2020-06-09 BE-PAL(ビーパル)  2020年7月号
評者: 鹿熊勤
2020-06-02 毎日新聞    朝刊  2020年6月2日付  宮崎版
2020-04-18 図書新聞  3445号
評者: 猪瀬浩平
2020-04-14 宮崎日日新聞    2020年4月14日号
2020-04-03 日刊ゲンダイ    2020年4月3日

紹介

藤原辰史さん推薦――「芥川仁の写真はどれも、言葉になる寸前の空気の溜めと震えが映っている。土呂久や水俣もそうだった。まるで空気の彫刻家だ。蜜蜂の羽音、養蜂家の息遣い、そこを吹き抜ける風の香り。

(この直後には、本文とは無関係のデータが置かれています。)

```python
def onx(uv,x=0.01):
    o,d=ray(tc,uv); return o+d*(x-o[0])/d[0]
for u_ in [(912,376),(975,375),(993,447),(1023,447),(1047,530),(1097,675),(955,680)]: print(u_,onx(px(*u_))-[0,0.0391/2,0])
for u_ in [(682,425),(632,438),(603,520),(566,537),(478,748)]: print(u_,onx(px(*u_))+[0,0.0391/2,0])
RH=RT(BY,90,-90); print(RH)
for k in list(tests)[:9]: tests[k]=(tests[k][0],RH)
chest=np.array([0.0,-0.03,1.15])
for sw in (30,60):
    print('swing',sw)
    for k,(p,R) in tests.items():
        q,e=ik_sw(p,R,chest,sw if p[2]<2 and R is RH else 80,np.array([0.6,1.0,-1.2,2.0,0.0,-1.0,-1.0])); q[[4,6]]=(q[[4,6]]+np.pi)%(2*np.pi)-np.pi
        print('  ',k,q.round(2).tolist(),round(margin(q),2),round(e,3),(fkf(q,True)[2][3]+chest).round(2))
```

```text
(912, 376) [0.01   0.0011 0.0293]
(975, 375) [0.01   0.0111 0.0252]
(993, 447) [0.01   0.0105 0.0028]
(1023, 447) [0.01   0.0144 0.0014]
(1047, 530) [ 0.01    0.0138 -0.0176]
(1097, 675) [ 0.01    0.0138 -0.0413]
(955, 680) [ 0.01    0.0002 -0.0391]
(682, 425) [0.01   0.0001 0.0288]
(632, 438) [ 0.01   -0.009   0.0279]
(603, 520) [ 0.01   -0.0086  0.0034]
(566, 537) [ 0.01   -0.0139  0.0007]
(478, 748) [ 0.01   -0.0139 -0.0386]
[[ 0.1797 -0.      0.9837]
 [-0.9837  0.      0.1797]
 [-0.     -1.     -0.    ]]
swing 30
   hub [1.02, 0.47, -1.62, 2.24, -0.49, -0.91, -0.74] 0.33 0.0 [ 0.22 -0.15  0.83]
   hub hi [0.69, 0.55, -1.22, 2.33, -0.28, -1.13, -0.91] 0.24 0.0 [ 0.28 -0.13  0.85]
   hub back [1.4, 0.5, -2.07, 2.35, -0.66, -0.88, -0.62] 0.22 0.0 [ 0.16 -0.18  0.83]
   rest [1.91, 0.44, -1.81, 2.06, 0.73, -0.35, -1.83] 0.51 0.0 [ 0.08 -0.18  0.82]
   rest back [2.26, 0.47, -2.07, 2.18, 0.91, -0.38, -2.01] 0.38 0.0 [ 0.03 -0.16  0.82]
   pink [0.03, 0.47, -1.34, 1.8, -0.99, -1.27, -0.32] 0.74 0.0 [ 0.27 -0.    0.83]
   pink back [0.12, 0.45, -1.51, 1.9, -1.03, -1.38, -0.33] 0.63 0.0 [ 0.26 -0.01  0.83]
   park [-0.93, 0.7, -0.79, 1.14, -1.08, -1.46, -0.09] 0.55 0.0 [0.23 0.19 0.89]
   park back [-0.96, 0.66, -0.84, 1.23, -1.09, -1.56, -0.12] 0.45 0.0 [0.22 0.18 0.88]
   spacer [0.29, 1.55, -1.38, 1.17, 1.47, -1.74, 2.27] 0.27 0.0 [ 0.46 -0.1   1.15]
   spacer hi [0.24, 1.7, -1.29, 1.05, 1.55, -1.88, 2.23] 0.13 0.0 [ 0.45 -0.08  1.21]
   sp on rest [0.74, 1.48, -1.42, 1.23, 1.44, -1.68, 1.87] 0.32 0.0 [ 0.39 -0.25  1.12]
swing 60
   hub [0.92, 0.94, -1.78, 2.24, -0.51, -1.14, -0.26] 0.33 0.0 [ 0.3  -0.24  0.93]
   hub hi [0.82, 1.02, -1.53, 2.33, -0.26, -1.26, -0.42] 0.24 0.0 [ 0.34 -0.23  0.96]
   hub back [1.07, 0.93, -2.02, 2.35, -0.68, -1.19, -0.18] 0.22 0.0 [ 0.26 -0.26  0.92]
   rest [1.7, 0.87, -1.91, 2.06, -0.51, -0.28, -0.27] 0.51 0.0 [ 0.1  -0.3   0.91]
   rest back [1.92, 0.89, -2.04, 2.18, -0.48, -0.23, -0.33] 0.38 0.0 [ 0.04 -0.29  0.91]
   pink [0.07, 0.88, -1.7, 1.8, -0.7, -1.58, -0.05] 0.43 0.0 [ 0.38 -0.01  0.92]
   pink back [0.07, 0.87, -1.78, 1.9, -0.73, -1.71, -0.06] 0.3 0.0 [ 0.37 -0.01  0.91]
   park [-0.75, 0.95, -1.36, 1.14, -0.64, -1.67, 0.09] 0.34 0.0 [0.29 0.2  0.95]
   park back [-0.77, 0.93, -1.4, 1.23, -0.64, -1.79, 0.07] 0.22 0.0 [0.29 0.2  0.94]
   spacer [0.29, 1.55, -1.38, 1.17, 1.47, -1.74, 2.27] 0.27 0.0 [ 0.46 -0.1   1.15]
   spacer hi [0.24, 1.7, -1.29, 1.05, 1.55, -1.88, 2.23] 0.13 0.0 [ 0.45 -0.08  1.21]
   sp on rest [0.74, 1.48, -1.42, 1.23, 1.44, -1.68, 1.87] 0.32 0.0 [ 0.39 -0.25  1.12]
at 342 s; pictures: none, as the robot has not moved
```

じっくり浸って、時間を忘れたい。」

人間と環境が交錯する場を追い続ける写真家が、日本全国39箇所の養蜂場を訪れ、蜜蜂の小さな世界を守りながら生きる人びとの姿を活写したフォトスケッチ。

前書きなど

「実を言うと、養蜂家の仕事や蜜蜂の生態について、何も知らずに取材が始まった。養蜂場に一歩足を踏み入れると身を包み込むようにウォーンという羽音が聞こえてくる。全身の筋肉が緊張で硬直する。面布と手袋を着け、防備態勢は整えているのだが、刺される恐怖心が先に立つのだ。
 蜜蜂は、自然界の変化に影響を受けやすい小さな命だ。花のない冬季を人間の世話なくして生き抜くことはできない。自然界の天敵スズメバチの来襲から守るのも養蜂家だ。以前から指摘されている農薬の被害を最小限にするには、養蜂家が遠隔地へ巣箱を移動させてやらなければ、蜜蜂は脳神経が狂わされ巣箱へ戻ることはできなくなる。
 その代わりと言えば、人間の身勝手にも聞こえるが、私たちは蜂蜜という自然界の贈りものをいただくことができるのだ。一匹の働き蜂が、一生の間に採ってくる蜂蜜はスプーン一杯分の量という。健気さに涙が滲む。
 あれから五年。養蜂場で蜜蜂の羽音を聞くと、蜜蜂たちの機嫌が伝わるようになった。心地良く花蜜を採ってきているか、寒さに震えてはいないか、女王蜂は順調に卵を産み続けているか。自然界は蜜蜂たちに快適なのか。
 蜜蜂の言葉は「羽音」だ。小さな命の声に耳を澄ませてみよう。」
――「まえがき」より

版元から一言

水俣や土呂久をはじめ、長く環境の視点から人間の姿を撮り続けてきた芥川仁さんの最新写真集です。ここに写された蜜蜂たちの姿に見入っていると、人間の世界そのものにみえて愛おしさすら募ります。また、その蜜蜂たちの小さな世界を守り続ける人びとの営為が、かけがえのないものに思えてきます。
小社から最初の写真集がこの1冊になったことはとても光栄です。ぜひ、手に取ってください。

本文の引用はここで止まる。